Efek Kebijakan The Fed terhadap Rupiah
Di sisi eksternal, kebijakan moneter AS juga berdampak langsung pada pergerakan rupiah. BMI memperkirakan bahwa The Fed hanya akan memangkas suku bunga sebesar 50 basis poin menjadi 4,00% pada akhir 2025. Dengan pemangkasan yang lebih kecil dari ekspektasi pasar, investor kemungkinan akan tetap memilih aset berdenominasi dolar AS, sehingga menambah tekanan pada rupiah.
Selain itu, kebijakan proteksionisme yang diterapkan oleh mantan Presiden AS, Donald Trump, diperkirakan akan memperburuk tekanan inflasi global. Hal ini dapat menyebabkan perlambatan dalam siklus pelonggaran moneter AS dan menghambat pemulihan mata uang negara berkembang, termasuk Indonesia.

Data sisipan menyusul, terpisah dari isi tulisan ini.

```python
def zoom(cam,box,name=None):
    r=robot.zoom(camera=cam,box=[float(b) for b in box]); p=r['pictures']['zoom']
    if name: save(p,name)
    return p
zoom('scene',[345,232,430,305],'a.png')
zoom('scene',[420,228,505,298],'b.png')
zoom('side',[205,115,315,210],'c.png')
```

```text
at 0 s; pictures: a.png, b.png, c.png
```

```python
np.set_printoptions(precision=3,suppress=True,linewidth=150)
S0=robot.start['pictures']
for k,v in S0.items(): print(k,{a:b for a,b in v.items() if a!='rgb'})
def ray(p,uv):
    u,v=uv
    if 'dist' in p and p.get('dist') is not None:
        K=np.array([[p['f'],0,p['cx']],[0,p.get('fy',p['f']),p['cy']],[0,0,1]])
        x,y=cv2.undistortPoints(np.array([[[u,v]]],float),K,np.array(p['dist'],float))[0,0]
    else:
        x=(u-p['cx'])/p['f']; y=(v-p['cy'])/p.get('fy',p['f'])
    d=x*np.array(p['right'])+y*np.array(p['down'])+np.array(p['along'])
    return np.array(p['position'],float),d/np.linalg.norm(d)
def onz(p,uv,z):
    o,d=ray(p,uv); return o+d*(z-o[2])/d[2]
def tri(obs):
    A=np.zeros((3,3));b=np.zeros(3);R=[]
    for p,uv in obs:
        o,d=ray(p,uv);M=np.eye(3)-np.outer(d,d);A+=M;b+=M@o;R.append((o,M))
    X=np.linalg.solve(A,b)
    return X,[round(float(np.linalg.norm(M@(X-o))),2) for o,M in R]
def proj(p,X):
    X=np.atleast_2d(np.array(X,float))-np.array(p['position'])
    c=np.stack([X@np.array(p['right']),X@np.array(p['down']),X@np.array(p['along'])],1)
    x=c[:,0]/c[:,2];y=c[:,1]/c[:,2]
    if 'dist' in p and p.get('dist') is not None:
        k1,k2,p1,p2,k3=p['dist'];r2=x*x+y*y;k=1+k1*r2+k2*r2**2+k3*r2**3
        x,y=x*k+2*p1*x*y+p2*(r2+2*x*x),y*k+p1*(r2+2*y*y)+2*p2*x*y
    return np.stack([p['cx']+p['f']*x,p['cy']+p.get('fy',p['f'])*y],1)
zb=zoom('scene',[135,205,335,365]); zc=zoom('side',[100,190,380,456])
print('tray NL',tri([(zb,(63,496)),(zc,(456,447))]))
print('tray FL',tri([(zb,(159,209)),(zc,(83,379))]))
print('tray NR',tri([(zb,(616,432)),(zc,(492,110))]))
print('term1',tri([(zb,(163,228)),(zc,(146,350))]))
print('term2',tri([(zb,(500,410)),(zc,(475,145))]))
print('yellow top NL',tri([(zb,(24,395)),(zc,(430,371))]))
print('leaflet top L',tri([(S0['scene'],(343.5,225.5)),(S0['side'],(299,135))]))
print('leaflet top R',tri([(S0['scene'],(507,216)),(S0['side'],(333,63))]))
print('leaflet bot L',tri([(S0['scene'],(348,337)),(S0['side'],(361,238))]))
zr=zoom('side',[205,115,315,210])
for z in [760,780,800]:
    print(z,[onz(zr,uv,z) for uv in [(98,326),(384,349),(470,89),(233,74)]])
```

Investor Khawatir, Pasar Saham Tertekan
Selain melemahkan rupiah, ketidakpastian ekonomi juga mempengaruhi pasar modal. Pemerintah berencana membentuk sovereign wealth fund kedua bernama Danantara, yang bertujuan untuk mengambil alih kendali atas beberapa perusahaan BUMN strategis. Namun, langkah ini justru menimbulkan kekhawatiran di kalangan investor.
Pasca pengumuman pembentukan Danantara, arus modal keluar meningkat tajam, menyebabkan Indeks Harga Saham Gabungan (IHSG) turun sekitar 6%. Hal ini menjadi tanda bahwa kepercayaan investor terhadap stabilitas ekonomi Indonesia mulai terganggu.
Tantangan Besar Menanti Rupiah
Dengan berbagai tekanan eksternal dan internal, nilai tukar rupiah masih berisiko mengalami pelemahan lebih lanjut. Bank Indonesia terus berupaya menstabilkan nilai tukar melalui intervensi pasar, sementara pemerintah menghadapi tantangan besar dalam menjaga kepercayaan investor.
Jika kondisi ini tidak segera ditangani dengan kebijakan yang tepat, bukan tidak mungkin pelemahan rupiah akan berlanjut hingga mencapai Rp17.000 per dolar AS pada akhir 2025. Oleh karena itu, diperlukan strategi ekonomi yang lebih solid untuk menghadapi ketidakpastian global dan menjaga stabilitas nilai tukar rupiah di masa mendatang.